Он протащился в мой кабинет целиком и плюхнулся на стул для свидетелей. «Попьем, Маша, чайку» – это значит, Маше идти в туалет за водой, включать чайник, заваривать и разливать по чашкам. А потом еще и посуду мыть.
– Какого чайку? – вяло попыталась я отбиться. – Через час домой идти. Ты никого не вызывал?
Горчаков помотал головой.
– И я тоже. Дома тебя Ленка чаем угостит.

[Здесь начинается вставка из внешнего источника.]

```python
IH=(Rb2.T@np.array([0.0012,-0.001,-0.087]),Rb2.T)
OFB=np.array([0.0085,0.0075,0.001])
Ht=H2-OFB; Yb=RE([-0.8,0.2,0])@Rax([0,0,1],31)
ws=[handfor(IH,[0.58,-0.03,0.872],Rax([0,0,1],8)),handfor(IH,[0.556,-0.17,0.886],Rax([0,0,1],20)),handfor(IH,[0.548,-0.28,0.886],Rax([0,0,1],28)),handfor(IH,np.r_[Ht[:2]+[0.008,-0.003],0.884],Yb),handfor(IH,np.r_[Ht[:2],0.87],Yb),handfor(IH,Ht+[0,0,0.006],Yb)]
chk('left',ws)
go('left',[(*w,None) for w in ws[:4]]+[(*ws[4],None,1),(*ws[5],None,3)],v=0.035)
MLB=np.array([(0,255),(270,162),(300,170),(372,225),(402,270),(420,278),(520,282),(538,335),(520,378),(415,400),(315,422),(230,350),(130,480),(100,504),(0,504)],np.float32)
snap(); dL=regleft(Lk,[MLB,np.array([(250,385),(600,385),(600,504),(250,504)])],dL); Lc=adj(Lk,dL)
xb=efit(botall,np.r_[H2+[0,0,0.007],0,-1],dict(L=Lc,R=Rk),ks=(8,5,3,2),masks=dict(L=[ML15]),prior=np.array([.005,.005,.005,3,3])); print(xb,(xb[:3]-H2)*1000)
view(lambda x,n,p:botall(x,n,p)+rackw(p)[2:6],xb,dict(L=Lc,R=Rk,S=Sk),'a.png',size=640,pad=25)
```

Вот за что люблю Горчакова – его всегда просто уговорить. Он не вязкий. И доверчивый. Верит, что его Ленка сутки напролет караулит в прихожей с котелком щей и пирогами наготове для него, проглота. Впрочем, раз Лене Горчаковой удается удерживать его в убеждении, что так оно и есть, уже целых… дай бог памяти, лет двадцать… Значит, ему можно только позавидовать.
– Ладно, – легко ответил он и потянулся. – Пусть Ленка поит. И кормит. Катушкин, значит, звонил? – повторил он. – Странный он мужик.
– Странный, – согласилась я. – Он мне, знаешь, что говорит всегда при встрече? «Вы, Мария Сергеевна, так хорошо выглядите, потому что все время общаетесь с хищниками, субъектами насильственных преступлений, вот и подпитываетесь от них энергией, как паучиха – комариным соком». Представляешь?
Горчаков слегка упорядочил свою расслабленную позу и с интересом стал меня рассматривать, ища признаки то ли паучьей кровожадности, то ли комариного сока на устах. То ли просто критически осмысливал заявление Катушкина про то, что я хорошо выгляжу.
– Неслабый комплиментик, – наконец сказал он. – С него станется. Я вообще, когда его в первый раз увидел, не понял – он эксперт или сам псих ненормальный. Говорят, это заразно. Врачи в психушках в конце концов получают те же диагнозы.
Да, эксперт-психолог Катушкин, специалист в редкой области криминальной гомицидологии (термин, им самим изобретенный), на неподготовленных людей производил неоднозначное впечатление. Довольно сильное. Еще бы: грубое, с резкими чертами лицо, черный ежик коротких волос и такие же черные и жесткие усы; неожиданно хитрые, глубоко посаженные глазки, бегающие так, словно он сам – излюбленный персонаж Ломброзо; неприятный, скрипучий голос, изрекающий парадоксальные, на грани допустимого, вещи, или даже, на слух непосвященного, откровенный бред… Да еще этот его говорок, то спотыкающийся на глухих согласных, то катящийся торопливым горошком, совершенно не характерный для ученого мужа. Эпатирующий гардероб: замшевые потертые куртки – и галстуки-бабочки, всякий раз неприличного цвета. Плюс массивная трость, то ли для форсу, то ли для самообороны.